Arshadul Qadiri was given the degree of Fazilat in 1944. Following in the footsteps of Abd al-Aziz, he went to Jamia Shams al-Ulum in Nagpur as a teacher for six years. In 1950 he came to Jamshedpur, in Bihar, and started teaching a small group of students, initially under the open sky. Through his relentless efforts this open-air school was to become Jamia Faiz al-Ulum. He secured land, built a madrasa and soon had a technical institute running under its aegis. For funds he appealed to local Muslims as well as lobbying the state and industrialists. In each of these endeavours he was successful. Apart from his own madrasa at Jamsehedpur, now in Jharakhand, he was instrumental in opening other madrasas in Calcutta, Bangalore and Assam. His organizational work also saw him travelling to Europe, where his efforts were vital in the formation of the World Islamic Mission in London in 1972 (Lewis 1994: 86), of which he was the Vice President. Arshadul Qadri was also the editor of Jam-i Nur, which was published from Kolkata.
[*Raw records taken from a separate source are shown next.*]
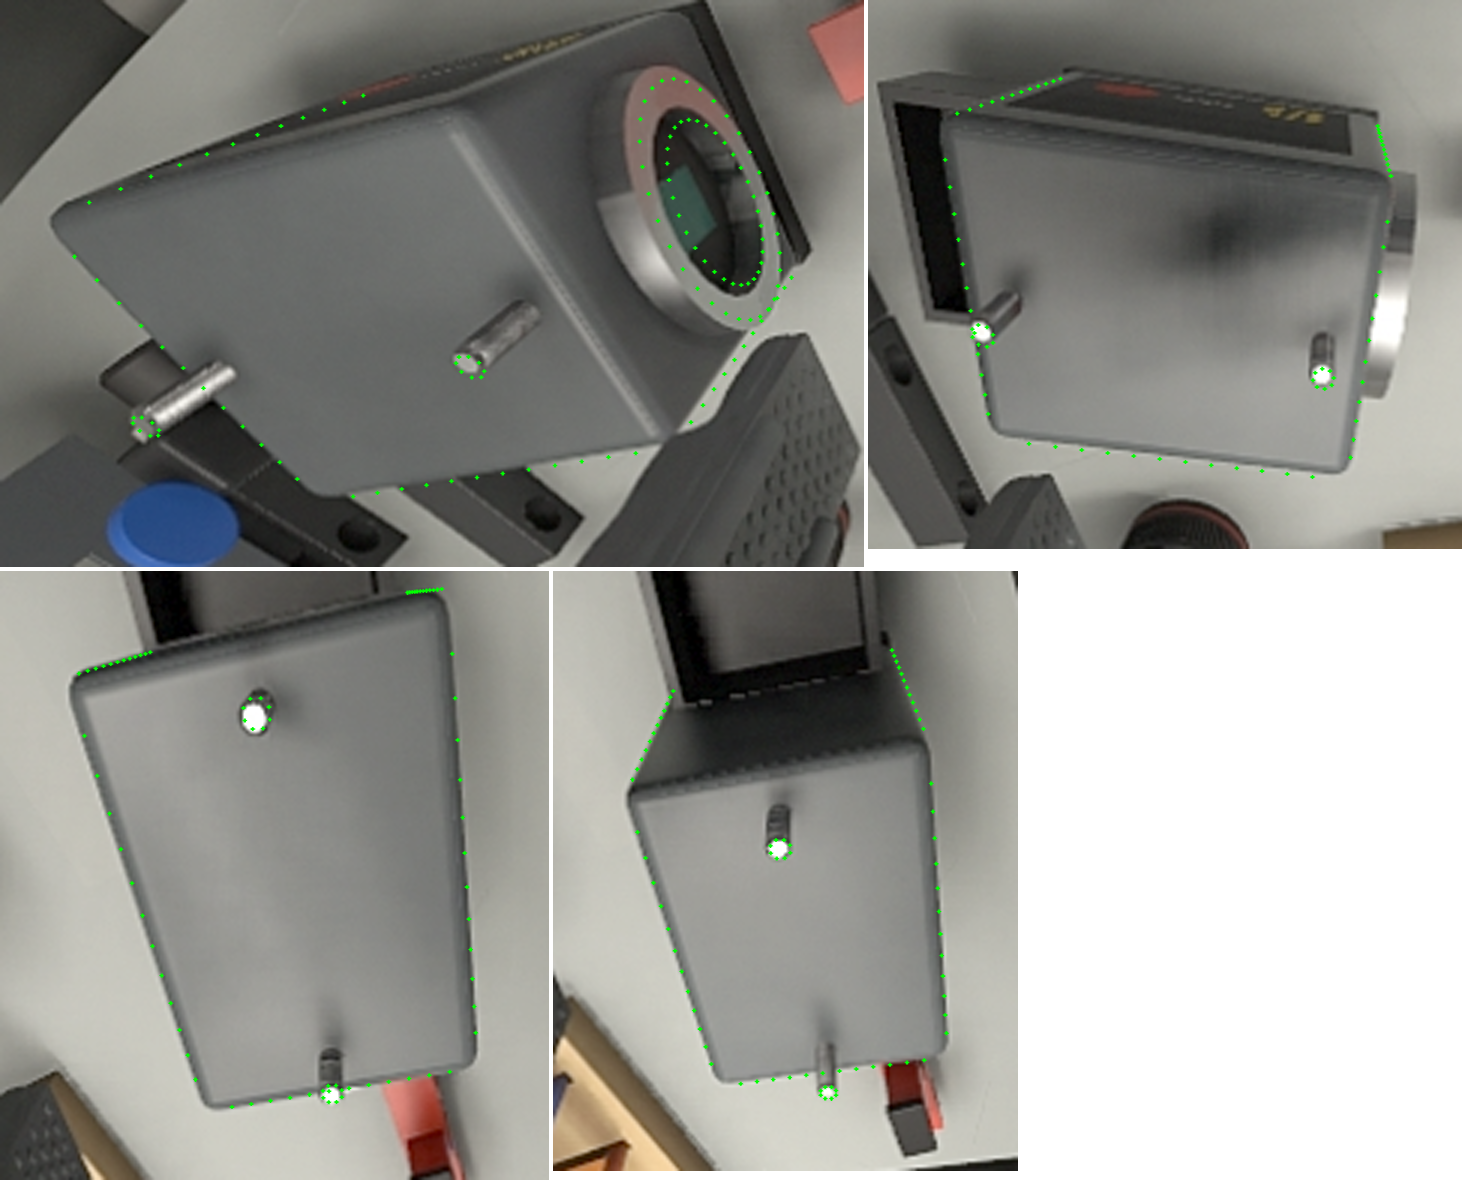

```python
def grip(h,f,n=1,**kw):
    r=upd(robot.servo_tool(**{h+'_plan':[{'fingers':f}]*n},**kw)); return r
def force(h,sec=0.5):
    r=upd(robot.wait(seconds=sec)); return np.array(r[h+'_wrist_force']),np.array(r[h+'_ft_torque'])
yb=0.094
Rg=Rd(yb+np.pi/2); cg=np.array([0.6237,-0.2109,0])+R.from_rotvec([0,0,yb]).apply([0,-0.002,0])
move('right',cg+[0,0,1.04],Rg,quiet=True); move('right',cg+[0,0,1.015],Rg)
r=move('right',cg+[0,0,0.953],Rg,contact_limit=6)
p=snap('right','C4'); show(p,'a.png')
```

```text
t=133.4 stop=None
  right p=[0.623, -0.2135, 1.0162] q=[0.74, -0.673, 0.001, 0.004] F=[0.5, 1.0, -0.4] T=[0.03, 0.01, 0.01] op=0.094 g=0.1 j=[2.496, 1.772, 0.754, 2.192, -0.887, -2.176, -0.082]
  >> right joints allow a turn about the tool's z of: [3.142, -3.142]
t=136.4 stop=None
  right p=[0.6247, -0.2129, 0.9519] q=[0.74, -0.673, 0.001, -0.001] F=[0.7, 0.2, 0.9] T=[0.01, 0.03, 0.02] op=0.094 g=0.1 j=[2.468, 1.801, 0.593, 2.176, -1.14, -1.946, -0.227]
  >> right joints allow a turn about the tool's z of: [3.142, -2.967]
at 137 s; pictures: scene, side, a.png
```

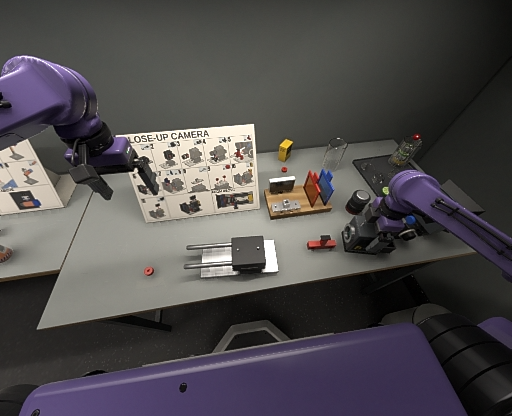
But more than his organizational works, he is known as a writer, who through his pen showed the Deobandis ‘their place’. In his works, he sought to rebut what he claimed was the falsity of Deobandi maslak. Zalzala, Dawat-i Insaf, Zer o Zabar, Tablighi Jama’at and Lala Zar are said to be his most famous works with a wide circulation. Of these it is the first two, Zalzala and Dawat-i Insaf, which are the favourites among the students of Madrasa Ashrafiyya, and towards which we now turn our attention.

Originally written in 1972, Zalzala became widely known as an important Barelwi response to the Deobandis. Its popularity was not limited to Indian Barelwi madrasas but also in the neighbouring Barelwi madrasas of Pakistan.
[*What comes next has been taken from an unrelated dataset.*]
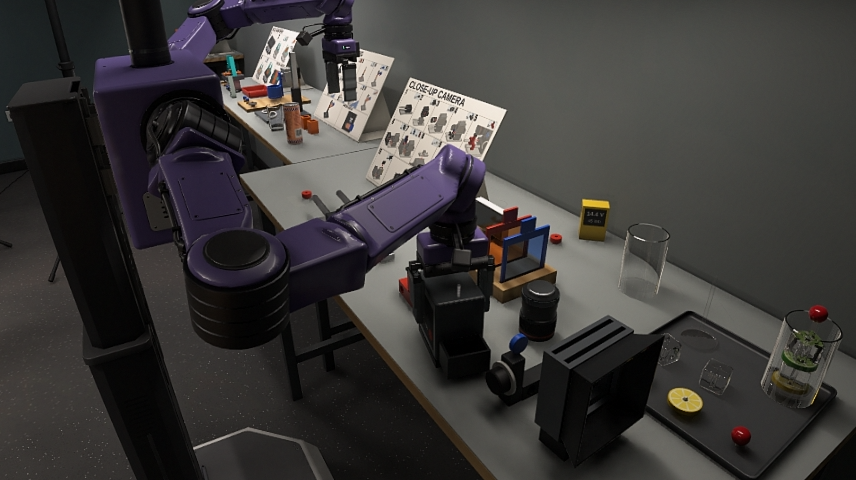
Indeed as the authorhimself maintains in the preface (Sab-e Talif), he wrote the book with the Muslims not only of India but also of Pakistan in mind. He maintains that the book is a writ (Istigaza) which he has placed in front of the Muslims of the subcontinent in order that they can themselves judge what is right and differentiate it from wrong. It is therefore an appeal to consider the madhhab of Ahl-i Sunnatwa Jama’at in the light of this book and evaluate it against the backdrop of the writings of Deobandi ulama (Qadiri 1972: 8, translation mine). The subject of the book concerns a very special characteristic of Prophet Muhammad, which is his knowledge of the unseen (Ilm-i Ghaib).
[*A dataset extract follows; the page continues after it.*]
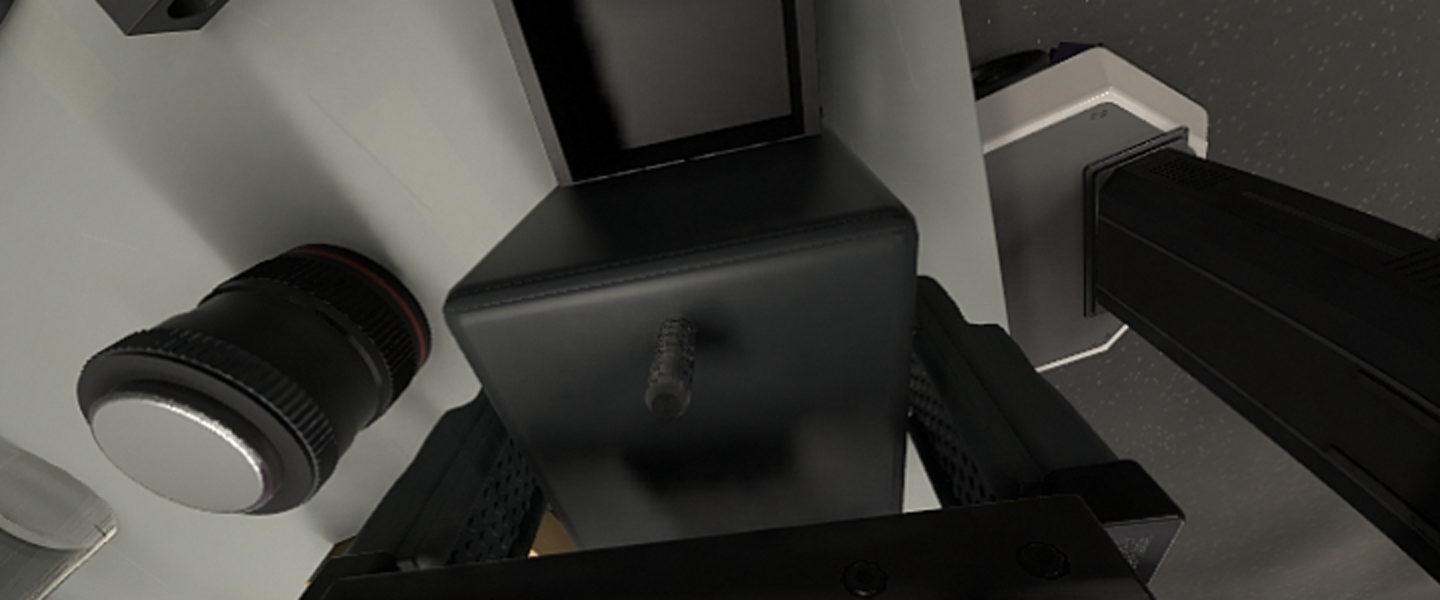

Ahmad Riza Khan, through his various works, maintained that the Prophet had knowledge of the unseen (Sanyal 1999). This special power was granted to him by Allah himself and once granted it stayed with him until his death. The Prophet not only knew what was going to happen in the future, but he also publicly predicted some of the events. Through various hadiths, Ahmad Riza Khan had laboriously maintained that this power of the Prophet was something which made him unique and an object of special veneration. Indeed, during his lifetime Ahmad Riza Khan maintained that not believing in the knowledge of the unseen which the Prophet possessed itself constitutes a grave shirk and he charged the Deobandi ulama with being knee-deep in this shirk.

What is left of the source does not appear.